An electrical contact portion 85 is provided at the rear end of the correction chip 53, and the electrical contact portion 85 is provided with a plurality of electrodes 87 for detecting the chip information. In the correction chip 53, the elastic contact terminal 81 contacts the electrode 87 when the electrical contact portion 85 is inserted into the connector 61. As a result, the chip information detection value is sent to the control device 59 via the signal wiring 83 connected to the elastic contact terminal 81.

  By the way, in this embodiment, the thickness T of the biosensor chip 65 is formed thicker than the thickness t of the correction chip 53 (T> t). Therefore, the contact portion insertion space of the connector 61 to which the biosensor chip 65 is attached allows the correction chip 53 to be attached.

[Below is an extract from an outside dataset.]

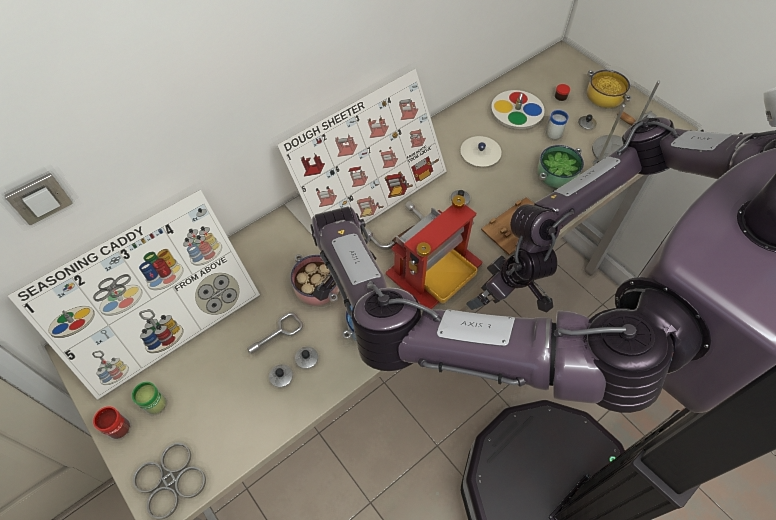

FIG. 3 is a structural member explanatory view in which the perspective view of the connector shown in FIG. 1 is shown in (a), and the AA arrow view is shown in (b).
As shown in FIG. 3, the connector housing 89 of the connector 61 has a flat rectangular insertion port 91 into which the electrical contact portions 67 and 85 in the biosensor cartridge 51 or the correction chip 53 are inserted. It communicates with a contact portion insertion space 93 formed inside the connector housing 89.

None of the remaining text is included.